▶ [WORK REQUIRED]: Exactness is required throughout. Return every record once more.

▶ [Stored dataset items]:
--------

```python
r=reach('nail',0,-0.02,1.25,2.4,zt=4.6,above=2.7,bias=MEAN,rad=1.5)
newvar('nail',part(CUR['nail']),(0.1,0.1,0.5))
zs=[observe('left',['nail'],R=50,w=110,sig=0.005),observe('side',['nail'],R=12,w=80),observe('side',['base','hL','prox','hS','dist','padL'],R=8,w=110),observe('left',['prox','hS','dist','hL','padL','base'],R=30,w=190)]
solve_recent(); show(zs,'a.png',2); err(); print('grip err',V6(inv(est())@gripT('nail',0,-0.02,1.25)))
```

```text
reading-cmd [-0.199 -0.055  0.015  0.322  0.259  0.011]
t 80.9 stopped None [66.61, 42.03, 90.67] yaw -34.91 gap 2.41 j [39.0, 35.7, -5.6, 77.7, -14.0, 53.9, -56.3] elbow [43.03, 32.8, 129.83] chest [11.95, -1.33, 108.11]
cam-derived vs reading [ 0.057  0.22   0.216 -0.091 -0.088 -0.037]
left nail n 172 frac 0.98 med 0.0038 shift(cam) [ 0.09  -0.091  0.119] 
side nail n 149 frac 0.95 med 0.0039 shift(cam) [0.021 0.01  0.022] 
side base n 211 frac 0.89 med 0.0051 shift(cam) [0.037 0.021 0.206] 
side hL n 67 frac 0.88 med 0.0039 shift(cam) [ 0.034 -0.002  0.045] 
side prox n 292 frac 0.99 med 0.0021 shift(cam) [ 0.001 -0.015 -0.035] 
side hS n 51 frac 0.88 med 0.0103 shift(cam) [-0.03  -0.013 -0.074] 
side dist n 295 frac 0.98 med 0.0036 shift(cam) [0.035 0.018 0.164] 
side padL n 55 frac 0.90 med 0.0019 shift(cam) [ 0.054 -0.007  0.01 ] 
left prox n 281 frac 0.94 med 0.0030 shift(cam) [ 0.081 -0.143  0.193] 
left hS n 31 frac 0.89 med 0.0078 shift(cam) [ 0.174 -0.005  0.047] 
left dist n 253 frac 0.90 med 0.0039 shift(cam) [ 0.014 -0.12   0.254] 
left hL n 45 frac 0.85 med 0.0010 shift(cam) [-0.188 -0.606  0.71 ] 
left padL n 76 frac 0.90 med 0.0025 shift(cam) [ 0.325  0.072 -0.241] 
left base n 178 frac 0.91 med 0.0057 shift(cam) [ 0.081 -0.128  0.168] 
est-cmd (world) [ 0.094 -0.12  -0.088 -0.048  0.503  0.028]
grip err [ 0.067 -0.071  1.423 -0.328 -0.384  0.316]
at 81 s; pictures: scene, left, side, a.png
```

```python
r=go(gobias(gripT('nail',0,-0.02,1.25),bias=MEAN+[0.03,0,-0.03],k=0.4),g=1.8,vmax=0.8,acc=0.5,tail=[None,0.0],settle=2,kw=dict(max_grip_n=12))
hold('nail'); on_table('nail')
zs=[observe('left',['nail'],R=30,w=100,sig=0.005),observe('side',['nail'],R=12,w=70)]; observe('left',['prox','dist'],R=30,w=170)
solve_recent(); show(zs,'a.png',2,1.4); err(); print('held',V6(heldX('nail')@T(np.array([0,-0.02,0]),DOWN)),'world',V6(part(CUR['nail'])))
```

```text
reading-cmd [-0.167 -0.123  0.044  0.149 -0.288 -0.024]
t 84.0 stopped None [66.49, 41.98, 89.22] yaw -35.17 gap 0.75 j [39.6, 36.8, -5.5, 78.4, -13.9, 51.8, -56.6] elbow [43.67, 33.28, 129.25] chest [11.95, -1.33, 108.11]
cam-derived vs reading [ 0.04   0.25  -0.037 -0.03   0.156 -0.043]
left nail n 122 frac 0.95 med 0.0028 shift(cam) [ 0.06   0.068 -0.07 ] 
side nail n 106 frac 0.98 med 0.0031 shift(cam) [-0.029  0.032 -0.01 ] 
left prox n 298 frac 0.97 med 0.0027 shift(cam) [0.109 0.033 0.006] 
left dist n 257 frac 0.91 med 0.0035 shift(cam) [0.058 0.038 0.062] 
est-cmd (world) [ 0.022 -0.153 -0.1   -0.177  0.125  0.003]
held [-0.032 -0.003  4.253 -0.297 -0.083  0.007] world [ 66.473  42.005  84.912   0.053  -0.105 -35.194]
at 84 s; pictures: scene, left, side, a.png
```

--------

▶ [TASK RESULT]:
```python
r=reach('nail',0,-0.02,1.25,2.4,zt=4.6,above=2.7,bias=MEAN,rad=1.5)
newvar('nail',part(CUR['nail']),(0.1,0.1,0.5))
zs=[observe('left',['nail'],R=50,w=110,sig=0.005),observe('side',['nail'],R=12,w=80),observe('side',['base','hL','prox','hS','dist','padL'],R=8,w=110),observe('left',['prox','hS','dist','hL','padL','base'],R=30,w=190)]
solve_recent(); show(zs,'a.png',2); err(); print('grip err',V6(inv(est())@gripT('nail',0,-0.02,1.25)))
```

```text
reading-cmd [-0.199 -0.055  0.015  0.322  0.259  0.011]
t 80.9 stopped None [66.61, 42.03, 90.67] yaw -34.91 gap 2.41 j [39.0, 35.7, -5.6, 77.7, -14.0, 53.9, -56.3] elbow [43.03, 32.8, 129.83] chest [11.95, -1.33, 108.11]
cam-derived vs reading [ 0.057  0.22   0.216 -0.091 -0.088 -0.037]
left nail n 172 frac 0.98 med 0.0038 shift(cam) [ 0.09  -0.091  0.119] 
side nail n 149 frac 0.95 med 0.0039 shift(cam) [0.021 0.01  0.022] 
side base n 211 frac 0.89 med 0.0051 shift(cam) [0.037 0.021 0.206] 
side hL n 67 frac 0.88 med 0.0039 shift(cam) [ 0.034 -0.002  0.045] 
side prox n 292 frac 0.99 med 0.0021 shift(cam) [ 0.001 -0.015 -0.035] 
side hS n 51 frac 0.88 med 0.0103 shift(cam) [-0.03  -0.013 -0.074] 
side dist n 295 frac 0.98 med 0.0036 shift(cam) [0.035 0.018 0.164] 
side padL n 55 frac 0.90 med 0.0019 shift(cam) [ 0.054 -0.007  0.01 ] 
left prox n 281 frac 0.94 med 0.0030 shift(cam) [ 0.081 -0.143  0.193] 
left hS n 31 frac 0.89 med 0.0078 shift(cam) [ 0.174 -0.005  0.047] 
left dist n 253 frac 0.90 med 0.0039 shift(cam) [ 0.014 -0.12   0.254] 
left hL n 45 frac 0.85 med 0.0010 shift(cam) [-0.188 -0.606  0.71 ] 
left padL n 76 frac 0.90 med 0.0025 shift(cam) [ 0.325  0.072 -0.241] 
left base n 178 frac 0.91 med 0.0057 shift(cam) [ 0.081 -0.128  0.168] 
est-cmd (world) [ 0.094 -0.12  -0.088 -0.048  0.503  0.028]
grip err [ 0.067 -0.071  1.423 -0.328 -0.384  0.316]
at 81 s; pictures: scene, left, side, a.png
```

```python
r=go(gobias(gripT('nail',0,-0.02,1.25),bias=MEAN+[0.03,0,-0.03],k=0.4),g=1.8,vmax=0.8,acc=0.5,tail=[None,0.0],settle=2,kw=dict(max_grip_n=12))
hold('nail'); on_table('nail')
zs=[observe('left',['nail'],R=30,w=100,sig=0.005),observe('side',['nail'],R=12,w=70)]; observe('left',['prox','dist'],R=30,w=170)
solve_recent(); show(zs,'a.png',2,1.4); err(); print('held',V6(heldX('nail')@T(np.array([0,-0.02,0]),DOWN)),'world',V6(part(CUR['nail'])))
```

```text
reading-cmd [-0.167 -0.123  0.044  0.149 -0.288 -0.024]
t 84.0 stopped None [66.49, 41.98, 89.22] yaw -35.17 gap 0.75 j [39.6, 36.8, -5.5, 78.4, -13.9, 51.8, -56.6] elbow [43.67, 33.28, 129.25] chest [11.95, -1.33, 108.11]
cam-derived vs reading [ 0.04   0.25  -0.037 -0.03   0.156 -0.043]
left nail n 122 frac 0.95 med 0.0028 shift(cam) [ 0.06   0.068 -0.07 ] 
side nail n 106 frac 0.98 med 0.0031 shift(cam) [-0.029  0.032 -0.01 ] 
left prox n 298 frac 0.97 med 0.0027 shift(cam) [0.109 0.033 0.006] 
left dist n 257 frac 0.91 med 0.0035 shift(cam) [0.058 0.038 0.062] 
est-cmd (world) [ 0.022 -0.153 -0.1   -0.177  0.125  0.003]
held [-0.032 -0.003  4.253 -0.297 -0.083  0.007] world [ 66.473  42.005  84.912   0.053  -0.105 -35.194]
at 84 s; pictures: scene, left, side, a.png
```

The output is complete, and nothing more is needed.